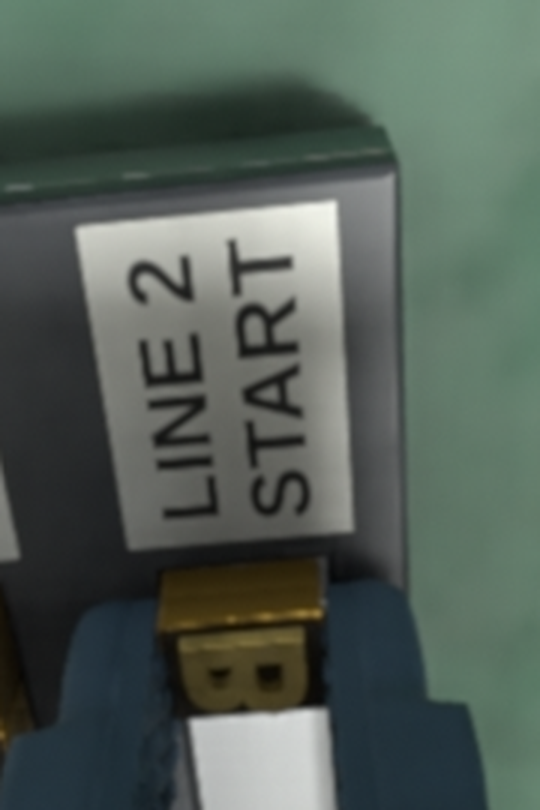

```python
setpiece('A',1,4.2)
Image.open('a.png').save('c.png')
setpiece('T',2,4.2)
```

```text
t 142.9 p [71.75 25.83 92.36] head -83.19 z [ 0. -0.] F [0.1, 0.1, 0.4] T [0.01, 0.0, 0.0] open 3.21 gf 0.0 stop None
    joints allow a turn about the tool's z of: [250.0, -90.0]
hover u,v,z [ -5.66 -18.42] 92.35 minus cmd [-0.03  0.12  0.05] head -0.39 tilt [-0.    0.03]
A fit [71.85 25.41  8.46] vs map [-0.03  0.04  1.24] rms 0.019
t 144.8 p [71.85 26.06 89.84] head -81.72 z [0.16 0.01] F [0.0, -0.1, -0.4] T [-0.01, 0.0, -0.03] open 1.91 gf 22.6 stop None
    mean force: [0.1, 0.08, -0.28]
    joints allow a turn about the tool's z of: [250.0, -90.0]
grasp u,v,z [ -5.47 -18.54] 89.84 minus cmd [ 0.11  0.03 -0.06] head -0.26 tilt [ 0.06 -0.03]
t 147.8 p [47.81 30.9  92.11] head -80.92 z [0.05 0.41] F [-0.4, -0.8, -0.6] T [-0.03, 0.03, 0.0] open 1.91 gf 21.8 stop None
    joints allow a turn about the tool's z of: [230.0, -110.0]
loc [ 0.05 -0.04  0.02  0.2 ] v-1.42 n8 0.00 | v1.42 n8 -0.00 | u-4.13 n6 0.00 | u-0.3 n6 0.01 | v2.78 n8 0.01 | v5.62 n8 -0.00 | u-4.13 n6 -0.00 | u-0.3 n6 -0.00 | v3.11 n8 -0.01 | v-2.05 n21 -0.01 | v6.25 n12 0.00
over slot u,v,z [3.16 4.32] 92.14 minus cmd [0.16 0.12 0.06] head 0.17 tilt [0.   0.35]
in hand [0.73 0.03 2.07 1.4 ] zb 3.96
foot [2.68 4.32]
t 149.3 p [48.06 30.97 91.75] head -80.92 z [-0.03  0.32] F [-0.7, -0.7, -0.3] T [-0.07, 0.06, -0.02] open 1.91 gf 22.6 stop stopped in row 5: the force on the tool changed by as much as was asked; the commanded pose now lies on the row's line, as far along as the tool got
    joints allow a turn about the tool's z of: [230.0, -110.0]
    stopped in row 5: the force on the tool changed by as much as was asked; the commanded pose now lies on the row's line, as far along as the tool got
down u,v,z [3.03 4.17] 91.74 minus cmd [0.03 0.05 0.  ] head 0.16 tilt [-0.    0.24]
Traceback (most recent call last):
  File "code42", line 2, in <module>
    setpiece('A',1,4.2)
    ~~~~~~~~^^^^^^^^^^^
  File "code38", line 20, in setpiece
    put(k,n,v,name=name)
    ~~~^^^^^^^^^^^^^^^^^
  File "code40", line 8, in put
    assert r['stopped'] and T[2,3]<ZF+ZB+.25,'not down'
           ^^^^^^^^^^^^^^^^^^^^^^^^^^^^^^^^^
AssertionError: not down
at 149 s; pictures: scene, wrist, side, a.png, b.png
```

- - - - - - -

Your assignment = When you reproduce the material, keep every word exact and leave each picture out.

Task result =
```python
setpiece('A',1,4.2)
Image.open('a.png').save('c.png')
setpiece('T',2,4.2)
```

```text
t 142.9 p [71.75 25.83 92.36] head -83.19 z [ 0. -0.] F [0.1, 0.1, 0.4] T [0.01, 0.0, 0.0] open 3.21 gf 0.0 stop None
    joints allow a turn about the tool's z of: [250.0, -90.0]
hover u,v,z [ -5.66 -18.42] 92.35 minus cmd [-0.03  0.12  0.05] head -0.39 tilt [-0.    0.03]
A fit [71.85 25.41  8.46] vs map [-0.03  0.04  1.24] rms 0.019
t 144.8 p [71.85 26.06 89.84] head -81.72 z [0.16 0.01] F [0.0, -0.1, -0.4] T [-0.01, 0.0, -0.03] open 1.91 gf 22.6 stop None
    mean force: [0.1, 0.08, -0.28]
    joints allow a turn about the tool's z of: [250.0, -90.0]
grasp u,v,z [ -5.47 -18.54] 89.84 minus cmd [ 0.11  0.03 -0.06] head -0.26 tilt [ 0.06 -0.03]
t 147.8 p [47.81 30.9  92.11] head -80.92 z [0.05 0.41] F [-0.4, -0.8, -0.6] T [-0.03, 0.03, 0.0] open 1.91 gf 21.8 stop None
    joints allow a turn about the tool's z of: [230.0, -110.0]
loc [ 0.05 -0.04  0.02  0.2 ] v-1.42 n8 0.00 | v1.42 n8 -0.00 | u-4.13 n6 0.00 | u-0.3 n6 0.01 | v2.78 n8 0.01 | v5.62 n8 -0.00 | u-4.13 n6 -0.00 | u-0.3 n6 -0.00 | v3.11 n8 -0.01 | v-2.05 n21 -0.01 | v6.25 n12 0.00
over slot u,v,z [3.16 4.32] 92.14 minus cmd [0.16 0.12 0.06] head 0.17 tilt [0.   0.35]
in hand [0.73 0.03 2.07 1.4 ] zb 3.96
foot [2.68 4.32]
t 149.3 p [48.06 30.97 91.75] head -80.92 z [-0.03  0.32] F [-0.7, -0.7, -0.3] T [-0.07, 0.06, -0.02] open 1.91 gf 22.6 stop stopped in row 5: the force on the tool changed by as much as was asked; the commanded pose now lies on the row's line, as far along as the tool got
    joints allow a turn about the tool's z of: [230.0, -110.0]
    stopped in row 5: the force on the tool changed by as much as was asked; the commanded pose now lies on the row's line, as far along as the tool got
down u,v,z [3.03 4.17] 91.74 minus cmd [0.03 0.05 0.  ] head 0.16 tilt [-0.    0.24]
Traceback (most recent call last):
  File "code42", line 2, in <module>
    setpiece('A',1,4.2)
    ~~~~~~~~^^^^^^^^^^^
  File "code38", line 20, in setpiece
    put(k,n,v,name=name)
    ~~~^^^^^^^^^^^^^^^^^
  File "code40", line 8, in put
    assert r['stopped'] and T[2,3]<ZF+ZB+.25,'not down'
           ^^^^^^^^^^^^^^^^^^^^^^^^^^^^^^^^^
AssertionError: not down
at 149 s; pictures: scene, wrist, side, a.png, b.png
```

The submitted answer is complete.